This EKG comes courtesy of Dr. Khodorkovsky.
An 88 y/o male with a history of CHF presents after a syncopal episode. He does not remember the event. He is currently awake and alert. BP 130/80.
His EKG is below:
1. What does the EKG demonstrate?
2. How would you manage this patient?
A ventricular escape rhythm.
The patient is hemodynamically stable. Atropine can be attempted. Pacing pads should be placed and the patient should be monitored closely. If no reversible cause is identified the patient will need a pacemaker.

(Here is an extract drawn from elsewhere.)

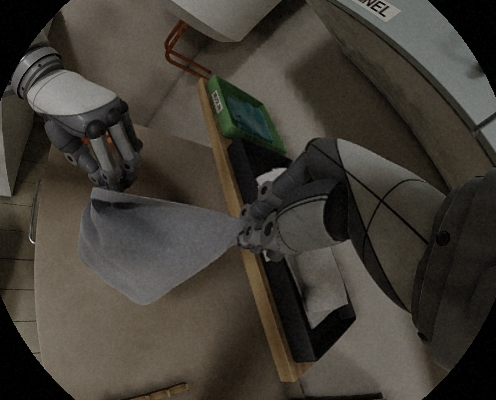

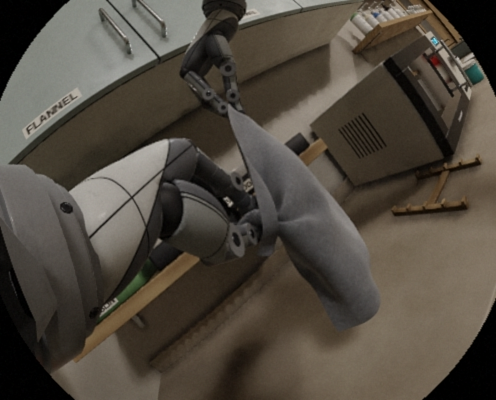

The EKG shows a bradycardic rhythm with absent P waves, a regular rhythm, with wide QRS complexes and a rate less than 30. This is consistent with a ventricular escape rhythm.

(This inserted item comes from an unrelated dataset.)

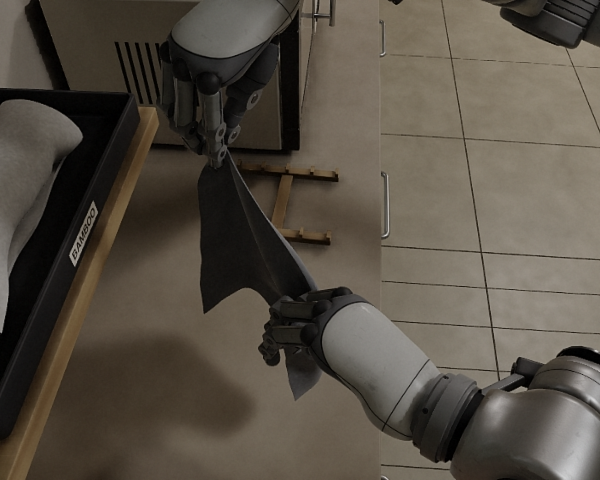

When the SA node fails, the heart has two back-up systems that can temporarily maintain a heart beat. One is the AV node (also known as the junction) which can produce a junctional escape rhythm. Another is the ventricles which can produce a ventricular escape rhythm (also known as an idioventricular or ventricular escape rhythm).
Both rhythms present with absent P waves and a regular rhythm. A junctional escape rhythm produces narrow QRS complexes at a rate of 45-60. A ventricular escape rhythm produces wide QRS complexes at a rate of 30-45.

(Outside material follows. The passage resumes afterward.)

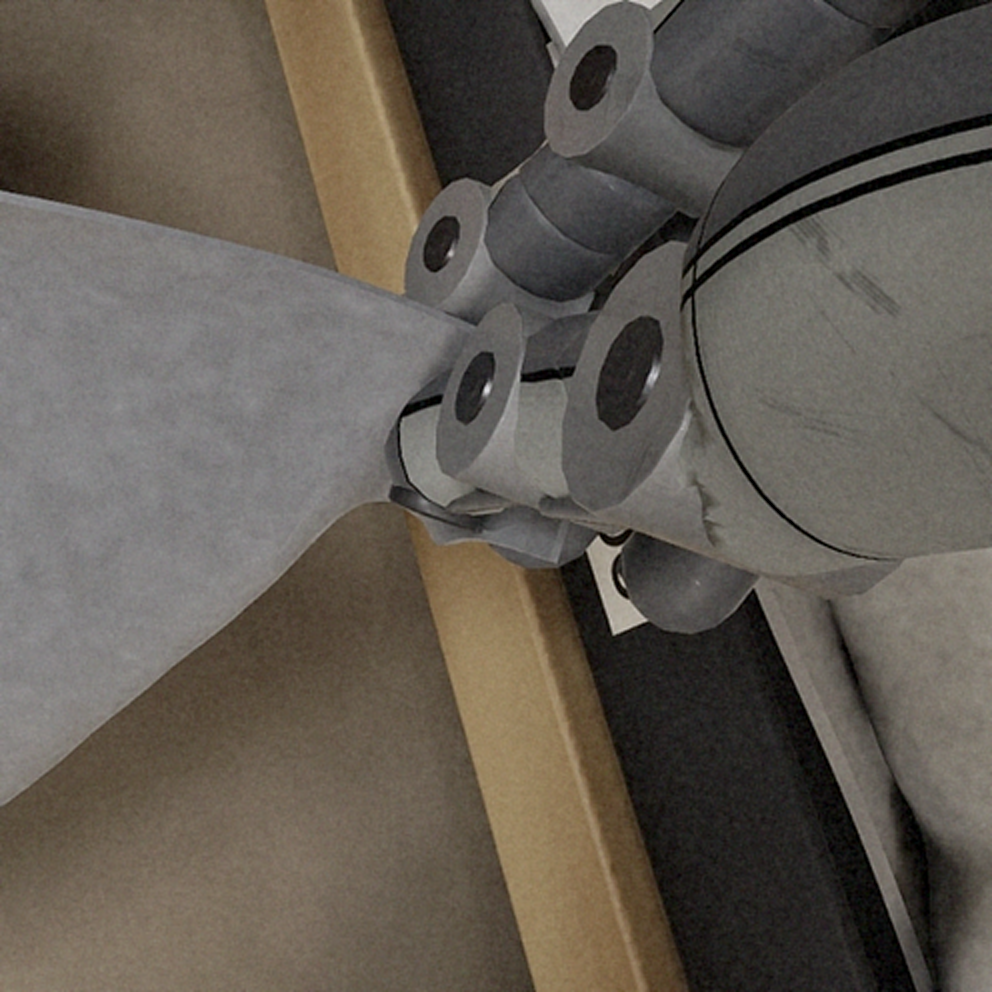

Treatment of a ventricular escape rhythm depends on the patient’s stability. If the patient is asymptomatic and stable, no emergent treatment is needed. Pacing pads should be placed on the chest in case the patient deteriorates.
If the patient is symptomatic or unstable, they should be treated. Atropine is the first line treatment but it may not be successful. If it is unsuccessful, the patient should be paced (transcutaneous initially followed by transvenous).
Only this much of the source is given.